At a minimum, the law should be able to distinguish innocuous sexual wellness devices, such as vibrators or therapeutic massagers, from clearly defined obscene objects, thereby reinforcing the rule of law and protecting constitutional rights. Legislative reform would not only promote clarity and fairness but also align Ghana with international best practices, while enabling the development of authentically African solutions that balance morality, public health, and human rights.
Concretely, Section 281(1) of the Criminal and Other Offences Act, 1960 (Act 29) should be amended to define an object as “obscene” only if it:
1. depicts or represents explicit sexual acts;
2. appeals predominantly to prurient interest; and
3. lacks serious medical, artistic, literary, or educational value.

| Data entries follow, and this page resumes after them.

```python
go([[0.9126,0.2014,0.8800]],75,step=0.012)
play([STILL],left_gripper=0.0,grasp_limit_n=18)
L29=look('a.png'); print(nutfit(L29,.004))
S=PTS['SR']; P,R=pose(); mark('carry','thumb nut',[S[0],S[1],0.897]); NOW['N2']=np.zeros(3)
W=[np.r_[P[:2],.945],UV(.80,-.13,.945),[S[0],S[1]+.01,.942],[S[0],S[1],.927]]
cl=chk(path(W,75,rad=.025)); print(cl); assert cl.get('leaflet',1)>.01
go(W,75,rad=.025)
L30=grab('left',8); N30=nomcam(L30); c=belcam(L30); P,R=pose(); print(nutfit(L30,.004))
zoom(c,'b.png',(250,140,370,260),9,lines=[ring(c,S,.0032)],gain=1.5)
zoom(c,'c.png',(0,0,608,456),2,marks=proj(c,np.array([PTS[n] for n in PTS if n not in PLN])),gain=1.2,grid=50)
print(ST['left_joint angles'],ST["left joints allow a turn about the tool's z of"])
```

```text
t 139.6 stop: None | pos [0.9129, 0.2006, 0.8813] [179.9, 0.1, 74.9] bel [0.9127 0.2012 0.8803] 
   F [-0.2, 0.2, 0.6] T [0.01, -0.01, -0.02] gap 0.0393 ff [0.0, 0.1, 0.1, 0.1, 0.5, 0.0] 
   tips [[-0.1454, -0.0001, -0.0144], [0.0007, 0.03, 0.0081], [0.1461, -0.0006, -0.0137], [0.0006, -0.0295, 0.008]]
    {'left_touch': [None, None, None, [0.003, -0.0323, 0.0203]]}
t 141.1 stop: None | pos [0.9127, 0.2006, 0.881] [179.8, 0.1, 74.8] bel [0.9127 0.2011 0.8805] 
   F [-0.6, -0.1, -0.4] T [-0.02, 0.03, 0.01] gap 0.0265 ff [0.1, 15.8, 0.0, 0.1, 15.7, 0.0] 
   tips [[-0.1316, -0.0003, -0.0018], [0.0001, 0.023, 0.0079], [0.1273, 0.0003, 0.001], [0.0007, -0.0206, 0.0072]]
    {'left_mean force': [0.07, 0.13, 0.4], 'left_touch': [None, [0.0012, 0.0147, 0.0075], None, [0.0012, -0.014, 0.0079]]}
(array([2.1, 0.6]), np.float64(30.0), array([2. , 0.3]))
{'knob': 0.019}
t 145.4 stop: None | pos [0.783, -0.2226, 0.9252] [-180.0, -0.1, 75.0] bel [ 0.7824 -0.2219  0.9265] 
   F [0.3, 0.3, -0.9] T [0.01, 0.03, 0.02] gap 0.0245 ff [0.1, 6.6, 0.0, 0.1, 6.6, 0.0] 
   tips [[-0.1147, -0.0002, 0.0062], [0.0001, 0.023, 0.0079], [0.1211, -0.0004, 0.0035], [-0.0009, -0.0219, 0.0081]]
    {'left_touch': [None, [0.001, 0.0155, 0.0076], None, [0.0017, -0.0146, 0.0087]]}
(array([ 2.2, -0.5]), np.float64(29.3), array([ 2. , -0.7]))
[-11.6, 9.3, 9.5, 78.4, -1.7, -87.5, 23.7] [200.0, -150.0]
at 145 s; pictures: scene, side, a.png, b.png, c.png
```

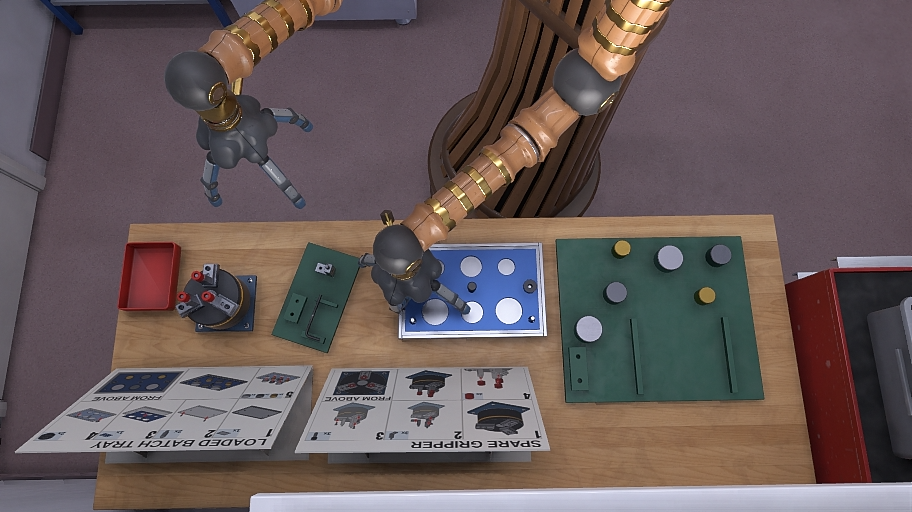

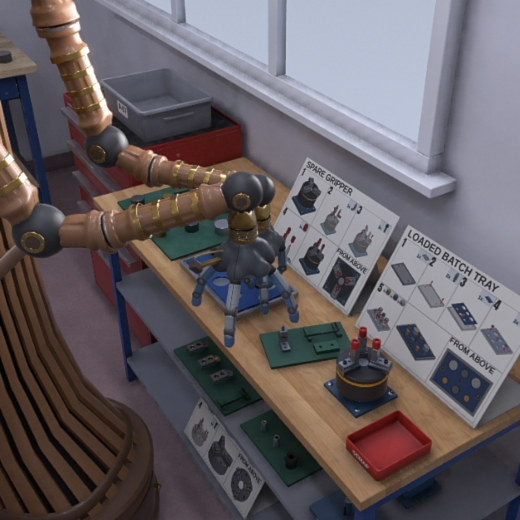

Further, explicit exemptions should cover: (a) medical or therapeutic devices, (b) private adult possession, and (c) educational and health-related materials. Regulation could further include licensing sales through pharmacies and accredited health providers, and mandating age verification, requiring clear labeling and safety instructions. These measures would ensure consistency, reduce arbitrariness, and protect legitimate trade.
Finally, Ghana should replace the outdated community-acceptance test with a harm-based, rights-sensitive framework aligned with comparative jurisprudence and Ghana’s obligations under the ICCPR. Criminal liability should be anchored not in fluctuating standards of morality but in the protection of public order, health, and the rights of others. Together, these reforms would create a modern, coherent, and constitutionally faithful framework, balancing regulation with personal freedom and reaffirming Ghana’s commitment to promoting human rights.
6. CONCLUSION
The uncertainty surrounding sex toys in Ghana highlights the unresolved tension between colonial-era morality laws and contemporary constitutional protections of privacy, dignity, and autonomy. Section 281(1) of Act 29, which criminalizes “obscene objects” without definition, is outdated and vague. Its ambiguity risks arbitrary enforcement, undermines the rule of law, and conflicts with the 1992 Constitution. By extending criminal liability to private, consensual use of sexual wellness devices, the law also encroaches on rights to health and privacy. This overreach reflects paternalistic colonial standards rather than Ghana’s current social values or international human rights obligations. Comparative practice in countries such as South Africa, India, and Canada demonstrates a shift toward harm-based regulation, limiting criminal law to cases of demonstrable public harm rather than private moral disapproval. Reform is both possible and necessary. Parliament should: (i) adopt a clear, objective definition of “obscenity” that excludes sexual wellness products; (ii) incorporate a harm-based threshold restricting criminalization to cases of actual public harm; and (iii) provide statutory guidance for enforcement to avoid arbitrary seizures. Pending such reform, courts should interpret Section 281(1) narrowly, applying principles of constitutional supremacy to protect individual rights. At stake is more than statutory clarity: it is Ghana’s commitment to aligning inherited laws with its constitutional order.
That a husband and wife, seeking only to preserve the tenderness of their union through the aid of a simple mechanical device, should have to live under the shadow of criminal sanction is a burden far too cruel to impose. As seen in the opening scenario of this paper, the law transforms what is an act of love and survival into a source of fear and stigma, a weight no couple should ever be forced to carry.
Consequently, updating Section 281(1) of Act 29 to expressly exclude sexual wellness devices would move the legal framework beyond colonial moral policing and toward a rights-consistent model that respects both public morality and personal autonomy.